Equilibrium sampling for biomolecules under mechanical tension

Abstract

In the studies of force-induced conformational transitions of biomolecules, the large timescale difference from experiments presents the challenge of obtaining convergent sampling for molecular dynamics simulations. To circumvent this fundamental problem, an approach combining the replica-exchange method and umbrella sampling (REM-US) was developed to simulate mechanical stretching of biomolecules under equilibrium conditions. Equilibrium properties of conformational transitions can be obtained directly from simulations without further assumptions. To test the performance, we carried out REM-US simulations of atomic force microscope (AFM) stretching and relaxing measurements on the polysaccharide pustulan, a (1-->6)-beta-D-glucan, which undergoes well-characterized rotameric transitions in the backbone bonds. With significantly enhanced sampling convergence and efficiency, the REM-US approach closely reproduced the equilibrium force-extension curves measured in AFM experiments. Consistent with the reversibility in the AFM measurements, the new approach generated identical force-extension curves in both stretching and relaxing simulations-an outcome not reported in previous studies, proving that equilibrium conditions were achieved in the simulations. REM-US may provide a robust approach to modeling of mechanical stretching on polysaccharides and even nucleic acids.

Figure 1

Comparison of force spectra obtained from the REM-US simulations (black solid line) and AFM experiments (blue dash-dot lines) (43).
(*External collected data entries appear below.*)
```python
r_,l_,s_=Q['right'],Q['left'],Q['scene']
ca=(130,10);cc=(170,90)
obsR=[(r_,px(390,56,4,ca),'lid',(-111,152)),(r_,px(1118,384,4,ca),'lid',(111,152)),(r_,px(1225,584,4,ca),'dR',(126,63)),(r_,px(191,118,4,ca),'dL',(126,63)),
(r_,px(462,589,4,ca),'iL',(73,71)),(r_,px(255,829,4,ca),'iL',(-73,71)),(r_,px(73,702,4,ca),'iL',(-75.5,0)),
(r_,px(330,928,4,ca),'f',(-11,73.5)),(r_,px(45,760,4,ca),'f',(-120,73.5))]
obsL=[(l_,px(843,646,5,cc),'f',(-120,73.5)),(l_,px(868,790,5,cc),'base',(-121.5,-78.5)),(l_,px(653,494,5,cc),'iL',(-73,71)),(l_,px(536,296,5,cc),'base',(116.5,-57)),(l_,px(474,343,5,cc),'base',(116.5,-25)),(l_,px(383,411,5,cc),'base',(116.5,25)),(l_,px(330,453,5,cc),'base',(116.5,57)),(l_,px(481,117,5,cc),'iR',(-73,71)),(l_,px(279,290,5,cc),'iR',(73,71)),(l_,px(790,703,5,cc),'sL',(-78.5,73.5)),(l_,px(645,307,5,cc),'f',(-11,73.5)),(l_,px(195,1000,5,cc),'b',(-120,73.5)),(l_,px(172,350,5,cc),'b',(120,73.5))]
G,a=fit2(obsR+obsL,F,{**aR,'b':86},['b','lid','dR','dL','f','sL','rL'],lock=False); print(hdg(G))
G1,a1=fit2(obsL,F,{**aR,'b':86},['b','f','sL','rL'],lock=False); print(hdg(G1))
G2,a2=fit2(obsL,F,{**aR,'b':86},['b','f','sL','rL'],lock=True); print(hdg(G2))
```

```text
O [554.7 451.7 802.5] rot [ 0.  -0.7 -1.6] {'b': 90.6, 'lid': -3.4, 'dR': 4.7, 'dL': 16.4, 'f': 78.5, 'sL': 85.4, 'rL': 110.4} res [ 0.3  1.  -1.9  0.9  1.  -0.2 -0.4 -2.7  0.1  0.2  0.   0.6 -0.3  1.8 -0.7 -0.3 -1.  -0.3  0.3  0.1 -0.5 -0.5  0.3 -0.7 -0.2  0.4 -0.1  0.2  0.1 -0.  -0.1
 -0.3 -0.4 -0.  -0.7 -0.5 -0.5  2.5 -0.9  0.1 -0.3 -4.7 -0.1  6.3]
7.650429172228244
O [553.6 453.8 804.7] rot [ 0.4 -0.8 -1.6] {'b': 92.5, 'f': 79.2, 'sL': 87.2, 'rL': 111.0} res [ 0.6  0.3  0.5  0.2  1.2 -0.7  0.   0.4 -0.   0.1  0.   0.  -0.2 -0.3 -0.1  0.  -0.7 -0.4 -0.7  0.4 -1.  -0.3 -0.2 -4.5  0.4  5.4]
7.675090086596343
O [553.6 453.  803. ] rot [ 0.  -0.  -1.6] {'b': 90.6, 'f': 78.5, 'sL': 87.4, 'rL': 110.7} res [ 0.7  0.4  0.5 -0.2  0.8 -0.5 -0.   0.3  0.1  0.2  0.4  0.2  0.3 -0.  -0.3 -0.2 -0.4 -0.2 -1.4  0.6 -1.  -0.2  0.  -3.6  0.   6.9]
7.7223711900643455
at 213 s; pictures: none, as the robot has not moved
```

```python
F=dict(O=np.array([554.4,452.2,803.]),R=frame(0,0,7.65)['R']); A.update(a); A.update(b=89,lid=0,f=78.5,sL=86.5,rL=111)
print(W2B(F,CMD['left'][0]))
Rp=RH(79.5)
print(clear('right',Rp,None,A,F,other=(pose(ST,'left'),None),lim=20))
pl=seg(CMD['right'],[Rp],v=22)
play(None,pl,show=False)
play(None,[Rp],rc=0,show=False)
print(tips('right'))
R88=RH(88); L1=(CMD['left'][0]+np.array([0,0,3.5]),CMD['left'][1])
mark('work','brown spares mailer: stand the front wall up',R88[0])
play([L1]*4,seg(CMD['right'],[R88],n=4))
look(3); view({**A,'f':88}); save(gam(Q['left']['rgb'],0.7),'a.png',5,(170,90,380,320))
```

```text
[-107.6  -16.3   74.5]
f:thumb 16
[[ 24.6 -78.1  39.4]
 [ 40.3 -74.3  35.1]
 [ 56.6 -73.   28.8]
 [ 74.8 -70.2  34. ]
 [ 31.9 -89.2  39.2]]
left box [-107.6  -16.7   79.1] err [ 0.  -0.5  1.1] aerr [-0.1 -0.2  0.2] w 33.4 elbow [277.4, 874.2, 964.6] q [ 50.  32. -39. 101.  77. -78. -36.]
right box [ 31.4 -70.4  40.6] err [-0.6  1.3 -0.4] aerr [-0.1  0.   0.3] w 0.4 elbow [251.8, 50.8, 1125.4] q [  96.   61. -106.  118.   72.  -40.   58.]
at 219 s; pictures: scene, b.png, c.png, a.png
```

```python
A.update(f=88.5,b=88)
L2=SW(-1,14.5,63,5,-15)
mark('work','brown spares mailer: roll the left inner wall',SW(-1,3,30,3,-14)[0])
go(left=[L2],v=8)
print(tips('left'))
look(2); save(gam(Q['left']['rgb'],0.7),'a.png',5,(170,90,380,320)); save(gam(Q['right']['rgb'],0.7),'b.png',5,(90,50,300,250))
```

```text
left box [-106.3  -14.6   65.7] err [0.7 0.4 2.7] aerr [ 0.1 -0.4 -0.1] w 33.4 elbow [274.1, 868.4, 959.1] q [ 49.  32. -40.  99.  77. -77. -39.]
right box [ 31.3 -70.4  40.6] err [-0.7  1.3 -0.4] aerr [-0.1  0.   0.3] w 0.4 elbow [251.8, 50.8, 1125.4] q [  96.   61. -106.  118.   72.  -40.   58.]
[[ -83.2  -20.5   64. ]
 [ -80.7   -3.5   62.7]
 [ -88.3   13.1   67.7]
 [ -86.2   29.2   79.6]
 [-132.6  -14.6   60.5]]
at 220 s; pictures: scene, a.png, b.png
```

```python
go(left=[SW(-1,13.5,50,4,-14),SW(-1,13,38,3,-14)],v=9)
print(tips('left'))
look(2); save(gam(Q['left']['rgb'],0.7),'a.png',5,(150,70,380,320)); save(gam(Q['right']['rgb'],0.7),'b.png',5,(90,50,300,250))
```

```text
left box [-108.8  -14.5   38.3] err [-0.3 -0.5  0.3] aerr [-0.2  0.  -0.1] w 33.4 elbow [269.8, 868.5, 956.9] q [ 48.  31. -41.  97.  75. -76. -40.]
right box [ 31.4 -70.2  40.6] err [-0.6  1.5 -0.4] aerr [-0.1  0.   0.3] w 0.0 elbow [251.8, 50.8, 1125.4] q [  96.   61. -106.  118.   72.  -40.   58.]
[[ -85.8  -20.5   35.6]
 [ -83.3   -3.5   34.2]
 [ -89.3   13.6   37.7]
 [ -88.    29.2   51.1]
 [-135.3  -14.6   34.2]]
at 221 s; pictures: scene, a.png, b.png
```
Three major conformations involved in the stretching process are shown in the plot, corresponding to the rotamers: gauche-gauche (gg), with the dihedral angle O₆-C₆-C₅-O₅ (denoted by the red dashed lines in the molecules), ω = −60°; gauche-trans (gt), with ω = +60°; and trans-gauche (tg), with ω = 180°.

Figure 2

Force spectra of the stretching process obtained using SMD (blue dash-dot line), umbrella sampling (magenta dash line), and REM-US (red solid line). (Inset) Zoom-in of the region 5.5–6.0 Å, to better demonstrate the discrepancies of the force among different methods.

Figure 3

Convergence comparison of the force spectra for the stretching, relaxing, and parallel processes using the umbrella sampling and the REM-US approach. (Inset) Zoom-in of the region 5.5–6.0 Å.

Figure 4

Trajectories of dihedral angles ω (black), t1 (cyan), and t2 (magenta) from the REM-US simulation. The dihedral angle ω characterizes the conformational changes from rotamer gg and gt to tg.

Figure 5

Time evolution of the dihedral angle ω of ring 5 in the trajectories with x_i = 58.0 Å. (Black trace) Umbrella sampling simulation; (red trace) REM-US simulation. The wide distribution of the dihedral angles ω from the REM-US simulation indicates the frequent conformational changes among different rotamers gg, gt, and tg.